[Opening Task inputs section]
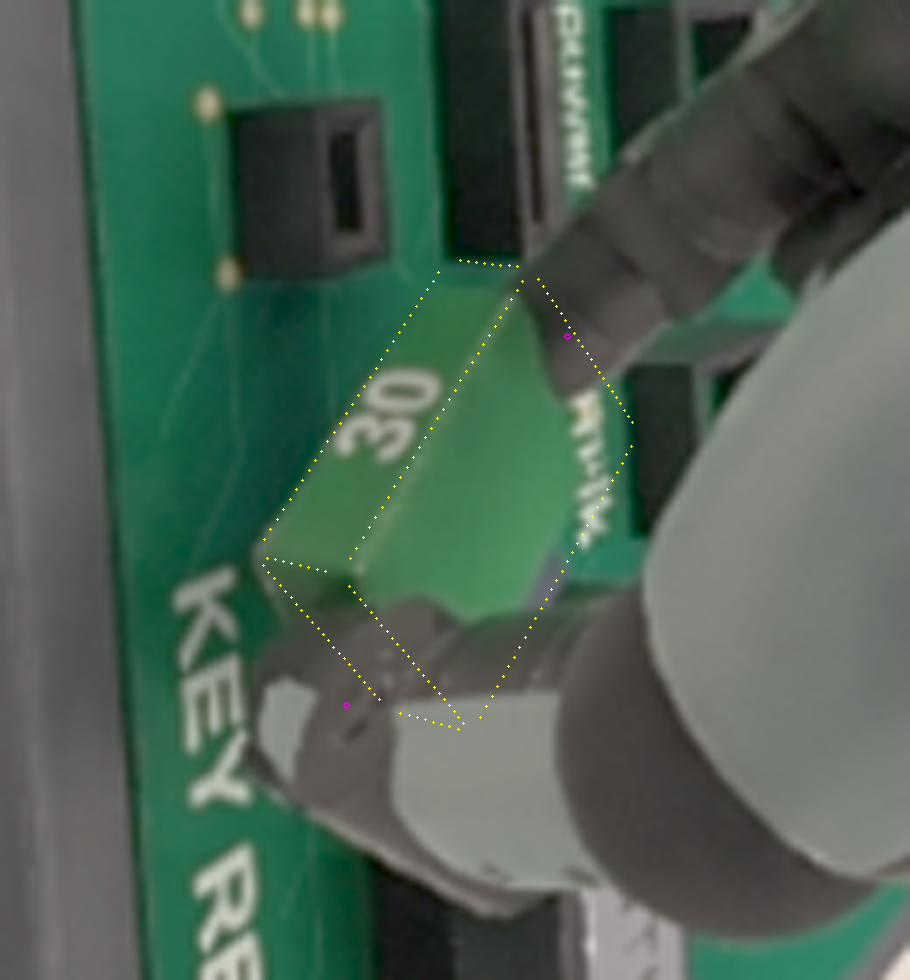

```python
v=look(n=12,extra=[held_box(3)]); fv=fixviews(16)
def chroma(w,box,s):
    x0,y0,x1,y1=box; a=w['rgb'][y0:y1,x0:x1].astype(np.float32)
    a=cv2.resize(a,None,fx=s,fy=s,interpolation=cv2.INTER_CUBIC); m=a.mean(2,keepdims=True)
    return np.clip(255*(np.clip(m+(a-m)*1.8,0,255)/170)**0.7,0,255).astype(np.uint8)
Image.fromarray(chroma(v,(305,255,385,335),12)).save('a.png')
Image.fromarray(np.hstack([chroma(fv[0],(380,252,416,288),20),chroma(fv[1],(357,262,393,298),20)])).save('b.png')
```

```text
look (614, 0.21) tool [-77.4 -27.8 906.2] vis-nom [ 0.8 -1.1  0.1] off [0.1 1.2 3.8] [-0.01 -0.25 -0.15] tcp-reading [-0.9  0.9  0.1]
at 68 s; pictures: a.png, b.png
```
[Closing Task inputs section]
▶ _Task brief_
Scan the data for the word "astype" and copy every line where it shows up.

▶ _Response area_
    x0,y0,x1,y1=box; a=w['rgb'][y0:y1,x0:x1].astype(np.float32)
    return np.clip(255*(np.clip(m+(a-m)*1.8,0,255)/170)**0.7,0,255).astype(np.uint8)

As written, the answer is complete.